Sclerotherapy eliminates smaller varicose and spider veins through the injection of an FDA-approved drug solution that causes closure of the veins. The solution is injected directly into the affected veins, where it causes the vein walls to seal together. The vein is eventually reabsorbed by the body while blood is rerouted through healthy veins nearby. While Sclerotherapy is covered by some insurance companies for the treatment of varicose veins, it is not covered for the treatment of spider veins by most insurance companies. Therefore, most Sclerotherapy treatments performed on the spider veins are paid by the patients themselves. Spider veins are those small and tiny, “serpentine” veins right on the skin that are 1-2 mm or less in width, and are in shades of blue, purple, or red in color. Although there are alternative treatments for the spider veins such as topical laser treatment, Sclerotherapy is still considered the best treatment for spider veins. No anesthetic is required prior to treatment and patients report little discomfort during and after the procedure. Most return to work and regular activities as soon as the treatment is completed.

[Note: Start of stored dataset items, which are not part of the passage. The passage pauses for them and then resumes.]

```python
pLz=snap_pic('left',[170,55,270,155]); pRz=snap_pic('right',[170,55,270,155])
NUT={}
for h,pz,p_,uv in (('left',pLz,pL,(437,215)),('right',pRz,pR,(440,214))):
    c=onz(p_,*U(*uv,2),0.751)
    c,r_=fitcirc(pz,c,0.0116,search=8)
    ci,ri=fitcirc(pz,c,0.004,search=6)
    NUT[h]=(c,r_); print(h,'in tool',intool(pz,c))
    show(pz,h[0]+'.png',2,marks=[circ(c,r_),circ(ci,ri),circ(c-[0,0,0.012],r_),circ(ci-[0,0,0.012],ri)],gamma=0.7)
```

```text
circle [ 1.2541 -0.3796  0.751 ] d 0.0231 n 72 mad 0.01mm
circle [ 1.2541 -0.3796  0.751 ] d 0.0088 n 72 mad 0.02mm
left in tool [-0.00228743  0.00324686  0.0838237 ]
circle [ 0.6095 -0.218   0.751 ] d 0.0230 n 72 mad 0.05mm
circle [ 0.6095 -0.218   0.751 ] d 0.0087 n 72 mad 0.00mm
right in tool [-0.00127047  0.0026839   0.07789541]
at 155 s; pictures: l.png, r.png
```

Because Sclerotherapy is only “partially successful” among those injected spider veins, multiple sessions of injection maybe needed in some patients. Between 1 to 3 sessions of treatments are usually needed for a given area, separated by weeks to months of interval in between sessions.

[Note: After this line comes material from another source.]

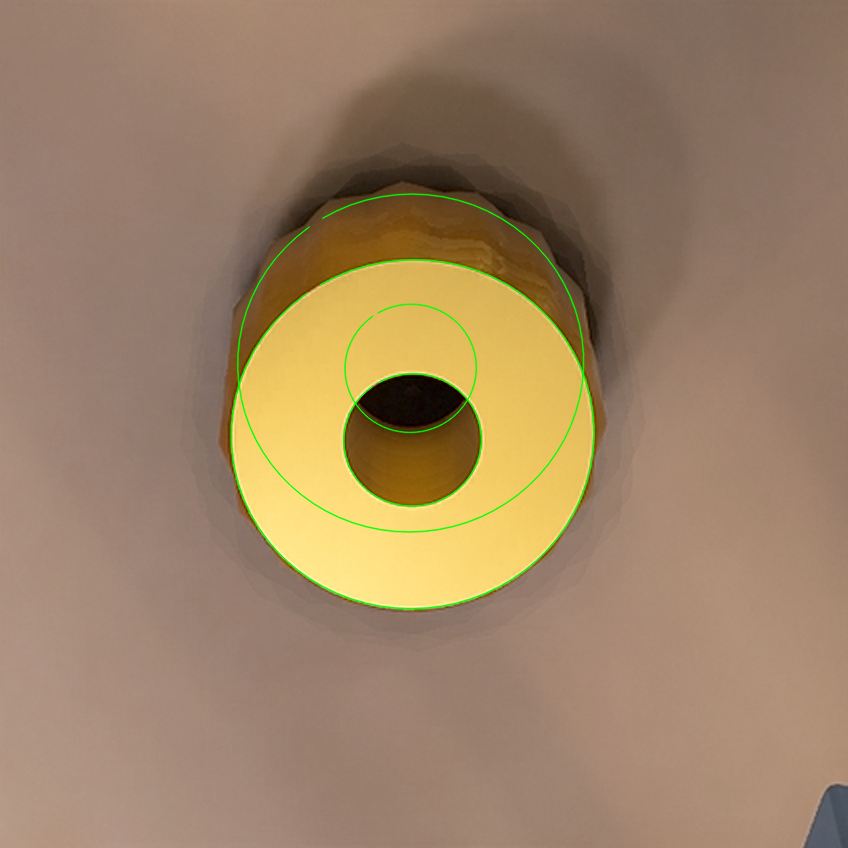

In the U.S., there are only two drug solutions that are FDA-approved for sclerotherapy. One is sodium tetradecyl sulfate (Sotradecol®) and the other is polidocanol (Asclera®). Hypertonic solution used to be used widely, but no longer. We use Sotradecol®.

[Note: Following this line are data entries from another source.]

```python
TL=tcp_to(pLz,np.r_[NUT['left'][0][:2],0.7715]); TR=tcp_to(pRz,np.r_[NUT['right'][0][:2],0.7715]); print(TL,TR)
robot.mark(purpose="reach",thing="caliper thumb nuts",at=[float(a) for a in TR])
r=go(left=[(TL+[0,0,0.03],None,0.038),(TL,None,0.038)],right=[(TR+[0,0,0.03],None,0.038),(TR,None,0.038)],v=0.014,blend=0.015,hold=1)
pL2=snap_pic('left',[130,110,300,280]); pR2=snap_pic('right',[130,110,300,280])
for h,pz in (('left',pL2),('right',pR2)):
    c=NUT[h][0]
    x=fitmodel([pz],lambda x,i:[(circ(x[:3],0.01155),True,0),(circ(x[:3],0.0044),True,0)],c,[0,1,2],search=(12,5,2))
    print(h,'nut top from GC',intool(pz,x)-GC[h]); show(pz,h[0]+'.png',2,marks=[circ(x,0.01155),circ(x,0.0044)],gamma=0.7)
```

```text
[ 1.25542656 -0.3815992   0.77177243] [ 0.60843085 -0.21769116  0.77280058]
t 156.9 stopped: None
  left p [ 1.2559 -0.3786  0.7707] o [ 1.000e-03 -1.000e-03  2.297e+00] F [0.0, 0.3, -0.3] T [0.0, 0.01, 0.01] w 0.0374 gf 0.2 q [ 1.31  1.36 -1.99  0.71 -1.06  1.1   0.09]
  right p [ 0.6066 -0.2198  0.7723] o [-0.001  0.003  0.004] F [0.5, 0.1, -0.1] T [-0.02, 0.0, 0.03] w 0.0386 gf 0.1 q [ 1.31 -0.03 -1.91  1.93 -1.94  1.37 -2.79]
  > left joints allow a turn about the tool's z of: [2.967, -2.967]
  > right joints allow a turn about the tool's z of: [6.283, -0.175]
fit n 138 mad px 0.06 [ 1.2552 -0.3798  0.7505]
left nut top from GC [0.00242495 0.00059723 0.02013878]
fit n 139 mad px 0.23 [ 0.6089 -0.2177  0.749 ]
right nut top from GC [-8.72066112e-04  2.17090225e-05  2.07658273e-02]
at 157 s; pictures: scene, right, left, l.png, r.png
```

It is important that you have a detailed and open discussion about the true effectiveness of Sclerotherapy, so that you may develop a realistic expectation of the cosmetic outcome from the procedure. Information presented in the following paragraphs should be reviewed in detail during your initial consultation. Sclerotherapy is not magic. It is far from being 100% effective. Any physician who tells you that “Your spider veins will be all gone before the summer” is not telling you the whole truth. If you can imagine, we the clinicians inject a drug solution into these tiny veins, and we depend on a number of factors for a satisfactory outcome. One is your body’s reaction to these sclerosant agents, which is, after all, a chemical irritant. Another is the local micro-anatomy of these tiny veins, and how they are connected with the underlying larger veins. These are just a couple of factors that determine the outcome. As such, the effectiveness of Sclerotherapy to make the veins disappear is widely variable from patient to patient, and even from various parts of the leg. Because of these reasons, studies have shown that Sclerotherapy’s effectiveness ranges from 50% to 80%, and up to 10% of patients do not respond. The further down the leg the spider veins are located, the more difficult it seems to eradicate them, such as around the ankle/foot area.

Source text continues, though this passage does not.